Kalabalıktan yürünemiyor
Mısır Çarşısı’nın arka kapısından Hasırcılar’a dönmek istedim. Ne mümkün. İnanılamaz bir kalabalık var. İnsanlar birbirlerini ite kaka ilerleyebiliyor.
Sokağın daha başında mis gibi bir kahve kokusu insanı büyülüyor. Kuru Kahveci Mehmet Efendi’nin önündeki kuyrukta ben diyeyim 20, siz deyin 30 kişi sıralanmış. Pencereye yaklaşanlar parayı uzatıyorlar. Daha önce paketlenmiş 5 TL’lik, 10 TL’lik paketleri ve fişleri alıyorlar. Bu hızlı servise rağmen kuyruk kısalmıyor. Kahvenin kilosu 30 TL.
Kalabalığı yara yara ilerledim. Namlı Pastırmacı’nın dükkânına ulaştım. (Namlı Pastırmacı ile Namlı marketlerin ilişkisi yok. Namlı Pastırmacı sadece Hasırcılar’da.)

Namlı’da son durum
Müesseseyi Naim Rabi Nepa kurmuş. Üçüncü kuşaktan Esen Engin Mepa ve Emel Kurt ile dördüncü kuşağın gençleri işin başında. Yıllardır değişmeyen çalışan kadrosu var. Zeki Bostancı yönetiminde, Mümin Döngel pastırma tezgâhının, Sezgin Ocal, Erdoğan Okat, Ahmet Barnazoğlu peynir, zeytin ve şarküteri tezgâhının başında, Köksal Büyüktanır da turşu satıyor. Namlı‘da çeşit bol. Gide gele çalışanları tanıdığımdan hem alışveriş yaparım hem de neyin nereden geldiğini, fiyatlardaki değişimi öğrenirim.. Pastırmayı Kayseri’de Karpuzatan’da yaptırıyorlar ama, diğer şarküteri çeşitlerini Afyonkarahisar’dan getirilen etlerle mağazanın üst katındaki imalathanede üretiyorlar.
Gittiğimde farklı ürün tezgâhlarının önünde sıra vardı. Ben de sıralara girerek pastırma, sucuk, zeytin, peynir ve turşu aldım.

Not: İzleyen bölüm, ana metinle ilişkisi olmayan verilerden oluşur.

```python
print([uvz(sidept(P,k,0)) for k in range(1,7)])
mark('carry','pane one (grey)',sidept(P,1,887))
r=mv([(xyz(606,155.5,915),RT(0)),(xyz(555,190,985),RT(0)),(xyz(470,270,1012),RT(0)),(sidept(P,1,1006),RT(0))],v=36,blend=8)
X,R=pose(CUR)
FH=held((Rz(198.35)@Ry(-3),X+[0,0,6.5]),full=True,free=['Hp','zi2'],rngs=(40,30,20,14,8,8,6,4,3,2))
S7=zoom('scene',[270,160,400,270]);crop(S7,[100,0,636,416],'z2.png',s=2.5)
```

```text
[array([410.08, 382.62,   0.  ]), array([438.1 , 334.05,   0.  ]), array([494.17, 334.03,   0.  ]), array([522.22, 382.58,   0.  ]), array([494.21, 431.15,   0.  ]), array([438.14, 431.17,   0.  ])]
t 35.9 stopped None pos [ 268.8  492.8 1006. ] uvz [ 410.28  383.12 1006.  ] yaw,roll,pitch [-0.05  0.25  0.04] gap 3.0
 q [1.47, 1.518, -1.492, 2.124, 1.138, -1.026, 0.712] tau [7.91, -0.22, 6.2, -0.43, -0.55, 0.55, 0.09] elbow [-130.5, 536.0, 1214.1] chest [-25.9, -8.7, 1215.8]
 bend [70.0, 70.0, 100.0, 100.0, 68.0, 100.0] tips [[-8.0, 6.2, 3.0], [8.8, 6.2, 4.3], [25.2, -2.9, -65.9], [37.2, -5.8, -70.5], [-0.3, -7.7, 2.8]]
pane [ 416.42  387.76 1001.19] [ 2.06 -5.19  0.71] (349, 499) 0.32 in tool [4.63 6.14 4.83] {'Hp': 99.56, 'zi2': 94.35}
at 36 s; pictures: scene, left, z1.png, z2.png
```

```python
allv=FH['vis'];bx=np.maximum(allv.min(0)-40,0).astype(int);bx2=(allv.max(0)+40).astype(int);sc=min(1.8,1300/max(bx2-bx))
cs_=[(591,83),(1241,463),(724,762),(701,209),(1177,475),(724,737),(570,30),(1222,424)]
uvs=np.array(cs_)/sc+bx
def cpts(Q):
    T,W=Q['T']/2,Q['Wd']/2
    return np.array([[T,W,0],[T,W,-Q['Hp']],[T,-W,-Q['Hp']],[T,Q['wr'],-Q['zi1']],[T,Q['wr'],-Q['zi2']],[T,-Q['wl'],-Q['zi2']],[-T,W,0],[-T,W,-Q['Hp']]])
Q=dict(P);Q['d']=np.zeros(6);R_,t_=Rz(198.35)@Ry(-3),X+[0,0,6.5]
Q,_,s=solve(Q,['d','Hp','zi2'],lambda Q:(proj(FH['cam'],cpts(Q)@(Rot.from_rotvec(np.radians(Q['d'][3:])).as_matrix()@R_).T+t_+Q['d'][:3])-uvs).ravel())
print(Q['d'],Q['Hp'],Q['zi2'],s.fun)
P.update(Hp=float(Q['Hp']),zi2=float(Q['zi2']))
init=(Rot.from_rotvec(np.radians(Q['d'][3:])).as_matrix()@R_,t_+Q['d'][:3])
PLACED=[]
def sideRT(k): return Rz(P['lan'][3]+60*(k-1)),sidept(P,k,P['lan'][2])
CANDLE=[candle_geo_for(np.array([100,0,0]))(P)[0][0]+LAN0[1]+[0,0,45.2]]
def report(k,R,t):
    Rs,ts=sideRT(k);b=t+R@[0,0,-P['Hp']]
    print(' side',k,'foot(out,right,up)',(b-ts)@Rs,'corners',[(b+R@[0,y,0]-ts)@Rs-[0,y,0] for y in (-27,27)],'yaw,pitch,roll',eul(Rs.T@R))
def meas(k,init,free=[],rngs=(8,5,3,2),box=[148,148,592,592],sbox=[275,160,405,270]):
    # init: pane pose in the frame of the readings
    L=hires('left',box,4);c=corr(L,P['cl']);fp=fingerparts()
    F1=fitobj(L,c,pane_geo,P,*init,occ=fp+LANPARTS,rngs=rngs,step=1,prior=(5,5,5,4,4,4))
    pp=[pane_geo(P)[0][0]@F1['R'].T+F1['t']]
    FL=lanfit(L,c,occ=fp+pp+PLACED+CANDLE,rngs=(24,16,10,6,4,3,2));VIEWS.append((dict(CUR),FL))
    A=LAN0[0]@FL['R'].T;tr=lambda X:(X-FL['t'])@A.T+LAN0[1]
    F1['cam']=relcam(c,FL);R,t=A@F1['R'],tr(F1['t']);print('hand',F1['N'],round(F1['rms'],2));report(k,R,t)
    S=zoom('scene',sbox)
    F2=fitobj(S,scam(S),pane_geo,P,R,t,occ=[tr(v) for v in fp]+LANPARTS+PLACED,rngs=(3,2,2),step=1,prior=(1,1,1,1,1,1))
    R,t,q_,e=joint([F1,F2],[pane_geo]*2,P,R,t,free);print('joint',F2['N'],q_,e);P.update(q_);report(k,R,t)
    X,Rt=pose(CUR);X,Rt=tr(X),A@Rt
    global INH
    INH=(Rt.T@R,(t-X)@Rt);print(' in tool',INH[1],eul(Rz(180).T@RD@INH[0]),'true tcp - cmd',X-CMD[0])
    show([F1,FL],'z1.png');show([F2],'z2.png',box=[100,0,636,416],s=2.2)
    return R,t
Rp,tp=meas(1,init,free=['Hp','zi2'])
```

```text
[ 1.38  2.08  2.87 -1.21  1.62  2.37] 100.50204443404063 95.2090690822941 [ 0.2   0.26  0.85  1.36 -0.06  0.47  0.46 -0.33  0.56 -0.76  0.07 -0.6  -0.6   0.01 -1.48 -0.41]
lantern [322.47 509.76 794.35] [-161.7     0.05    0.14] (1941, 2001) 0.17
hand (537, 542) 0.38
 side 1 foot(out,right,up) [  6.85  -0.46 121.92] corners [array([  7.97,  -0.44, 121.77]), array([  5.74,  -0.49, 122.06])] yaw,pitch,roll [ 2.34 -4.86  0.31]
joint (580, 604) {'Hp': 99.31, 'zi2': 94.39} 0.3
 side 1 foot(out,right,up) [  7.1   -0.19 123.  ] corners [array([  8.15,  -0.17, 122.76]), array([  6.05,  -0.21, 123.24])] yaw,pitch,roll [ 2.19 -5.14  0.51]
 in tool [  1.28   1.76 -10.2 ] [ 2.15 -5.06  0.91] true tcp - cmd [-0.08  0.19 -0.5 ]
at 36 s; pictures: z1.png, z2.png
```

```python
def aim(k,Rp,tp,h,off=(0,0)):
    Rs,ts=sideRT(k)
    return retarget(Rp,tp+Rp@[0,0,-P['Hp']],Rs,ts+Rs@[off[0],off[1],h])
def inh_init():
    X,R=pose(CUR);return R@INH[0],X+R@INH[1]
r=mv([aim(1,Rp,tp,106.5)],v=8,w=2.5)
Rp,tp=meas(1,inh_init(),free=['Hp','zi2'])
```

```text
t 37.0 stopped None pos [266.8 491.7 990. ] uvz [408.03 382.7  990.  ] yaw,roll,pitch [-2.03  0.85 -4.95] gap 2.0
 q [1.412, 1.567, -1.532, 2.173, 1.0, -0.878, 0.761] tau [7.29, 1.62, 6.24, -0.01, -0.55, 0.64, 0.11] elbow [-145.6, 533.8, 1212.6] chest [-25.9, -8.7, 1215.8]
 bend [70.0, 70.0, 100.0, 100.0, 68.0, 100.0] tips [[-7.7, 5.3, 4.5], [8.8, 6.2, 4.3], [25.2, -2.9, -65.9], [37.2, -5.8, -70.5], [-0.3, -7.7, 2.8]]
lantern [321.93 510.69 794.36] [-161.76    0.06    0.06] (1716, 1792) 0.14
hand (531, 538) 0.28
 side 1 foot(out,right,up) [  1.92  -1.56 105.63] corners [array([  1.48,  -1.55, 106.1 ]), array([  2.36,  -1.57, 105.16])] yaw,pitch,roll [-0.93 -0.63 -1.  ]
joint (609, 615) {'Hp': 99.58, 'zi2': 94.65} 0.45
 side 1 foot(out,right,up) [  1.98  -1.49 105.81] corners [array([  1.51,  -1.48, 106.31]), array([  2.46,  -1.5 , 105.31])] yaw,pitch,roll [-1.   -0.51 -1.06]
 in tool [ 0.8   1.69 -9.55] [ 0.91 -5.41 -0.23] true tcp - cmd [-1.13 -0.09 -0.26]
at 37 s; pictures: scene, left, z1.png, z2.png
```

Elimde torbalarla tekrar Hasırcılar’a çıktım. Niyetim, Mısır Çarşısı’na girmeden çarşının dış yanından Tahmis Sokak’taki balıkçı ve peynirci dükkânlarının önünden geçerek Eminönü’ne çıkmaktı. Ne mümkün. Görmeyene anlatılamaz. Kalabalıktan yürümenin imkânı yok. Tekrar Mısır Çarşısı’na girdim. Çarşı da kalabalık ama hiç olmaz ise yürünebiliyordu.
Sizlerin mahallerinizdeki durum nedir bilemiyorum ama Mısır Çarşısı ve Hasırcılar’da durum bu merkezdedir efendim.